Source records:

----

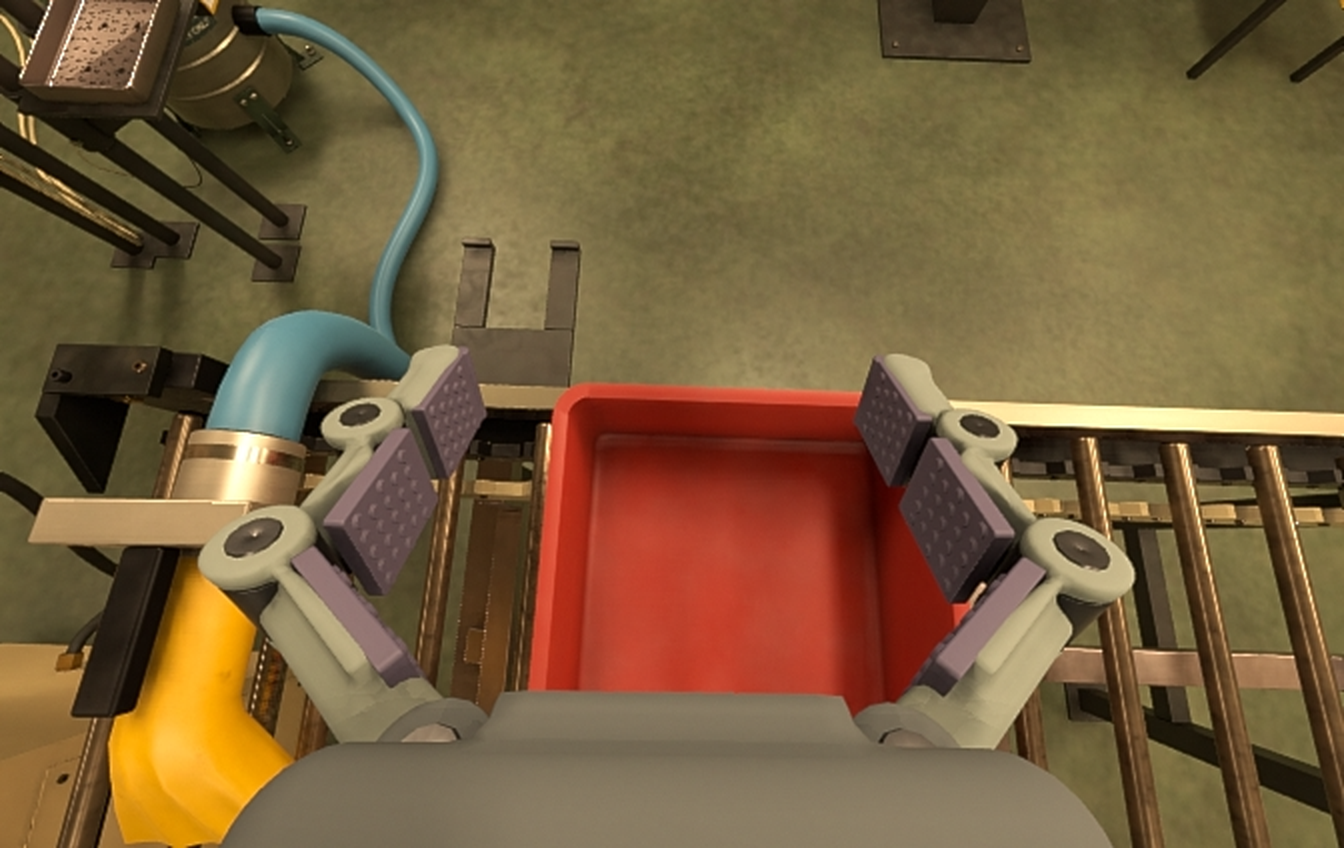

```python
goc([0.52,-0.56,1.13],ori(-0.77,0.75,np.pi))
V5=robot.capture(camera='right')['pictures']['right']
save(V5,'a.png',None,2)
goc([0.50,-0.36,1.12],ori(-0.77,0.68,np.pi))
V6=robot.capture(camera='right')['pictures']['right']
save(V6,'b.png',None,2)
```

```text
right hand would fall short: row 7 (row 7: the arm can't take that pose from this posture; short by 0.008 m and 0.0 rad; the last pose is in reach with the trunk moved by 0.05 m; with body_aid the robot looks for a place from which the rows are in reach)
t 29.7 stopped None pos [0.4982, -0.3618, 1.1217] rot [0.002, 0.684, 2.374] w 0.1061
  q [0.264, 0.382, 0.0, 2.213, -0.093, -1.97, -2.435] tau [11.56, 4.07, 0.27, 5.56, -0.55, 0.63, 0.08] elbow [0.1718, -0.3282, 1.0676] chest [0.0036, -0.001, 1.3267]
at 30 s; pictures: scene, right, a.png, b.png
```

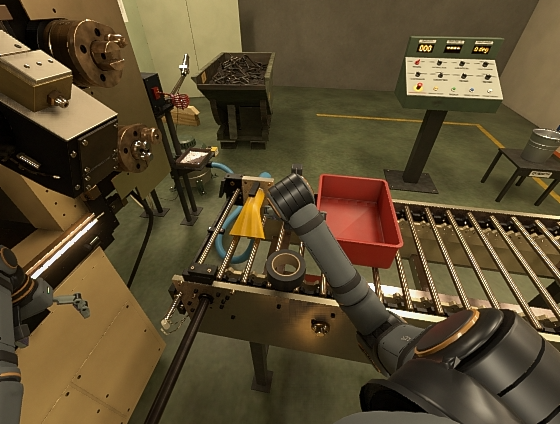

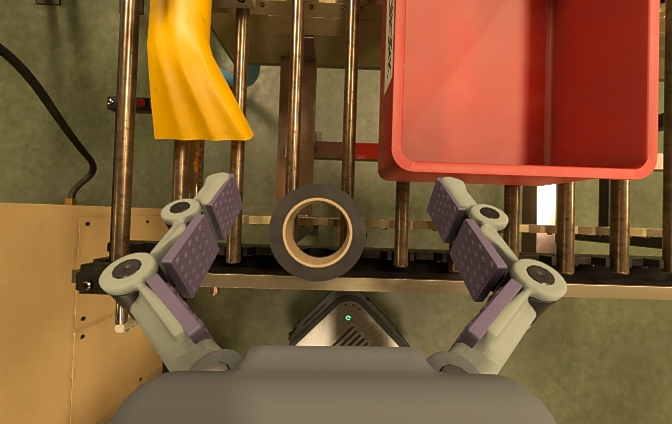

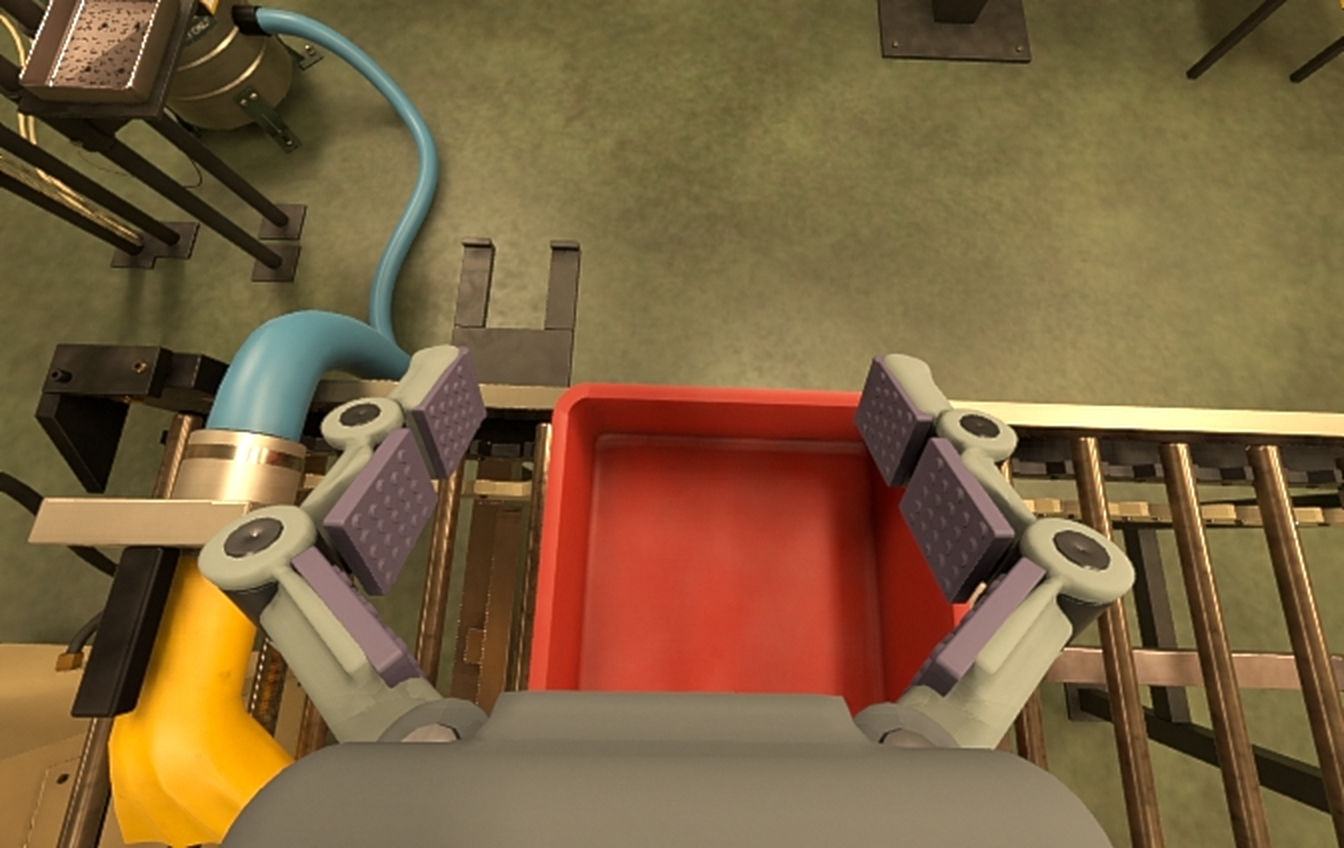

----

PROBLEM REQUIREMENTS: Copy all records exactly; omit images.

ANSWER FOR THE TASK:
```python
goc([0.52,-0.56,1.13],ori(-0.77,0.75,np.pi))
V5=robot.capture(camera='right')['pictures']['right']
save(V5,'a.png',None,2)
goc([0.50,-0.36,1.12],ori(-0.77,0.68,np.pi))
V6=robot.capture(camera='right')['pictures']['right']
save(V6,'b.png',None,2)
```

```text
right hand would fall short: row 7 (row 7: the arm can't take that pose from this posture; short by 0.008 m and 0.0 rad; the last pose is in reach with the trunk moved by 0.05 m; with body_aid the robot looks for a place from which the rows are in reach)
t 29.7 stopped None pos [0.4982, -0.3618, 1.1217] rot [0.002, 0.684, 2.374] w 0.1061
  q [0.264, 0.382, 0.0, 2.213, -0.093, -1.97, -2.435] tau [11.56, 4.07, 0.27, 5.56, -0.55, 0.63, 0.08] elbow [0.1718, -0.3282, 1.0676] chest [0.0036, -0.001, 1.3267]
at 30 s; pictures: scene, right, a.png, b.png
```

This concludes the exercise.